Capitol Police Coordinate With MPD on 911 Gun Call
Responding to a 911 call about a man carrying a gun in his waistband near the Russell Senate Office Building, Capitol Police briefly stopped a retired officer from another law enforcement agency Thursday afternoon. After the officer’s credentials were verified, he was released, according to the department.
Around 4 p.m., with the House debating the rule for contentious trade legislation, the Senate focused on amendments to the National Defense Authorization Act and many members looking ahead to the annual Roll Call Congressional Baseball Game, vehicles from the Metropolitan Police Department and Capitol Police converged on Upper Senate Park.

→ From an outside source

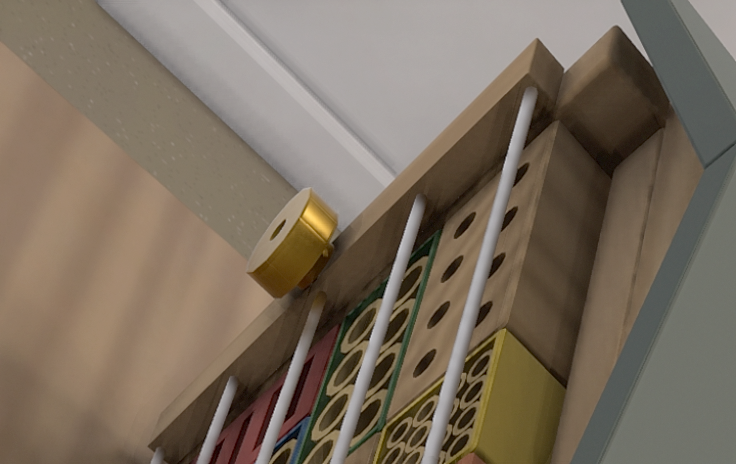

The retired officer was picked up by Capitol Police near the Robert A. Taft Memorial, after a 911 caller reported seeing a black male with a gun in the waistband of his shorts at 400 Delaware Ave. NE, according to a source with knowledge of the incident.

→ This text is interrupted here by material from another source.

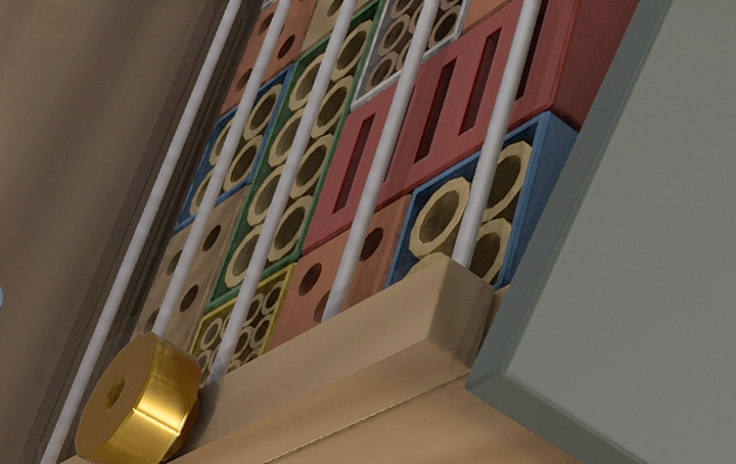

Capitol Police patrol units monitoring MPD radio traffic heard the dispatch and located the man. By 4:09 p.m., after verifying the man was authorized to carry a handgun, police started to clear the scene.
It was a quick apprehension, thanks to coordination between the two police agencies.
Recognizing that close coordination is a necessity to the safety of Capitol Hill community, House lawmakers inserted language to address the issue on the fiscal 2016 spending bill that includes Capitol Police.
The House Appropriations Committee directed the department to provide a report within 120 days of the bill’s enactment detailing the standards of operations in place to coordinate responses, specifically at Metro stations. Lawmakers want to know how Capitol Police plan to coordinate with the MPD, the Washington Metropolitan Transit Authority, federal law enforcement and “any other relevant first responders” from D.C.
The MPD did not immediately respond to a phone call and message at its press office.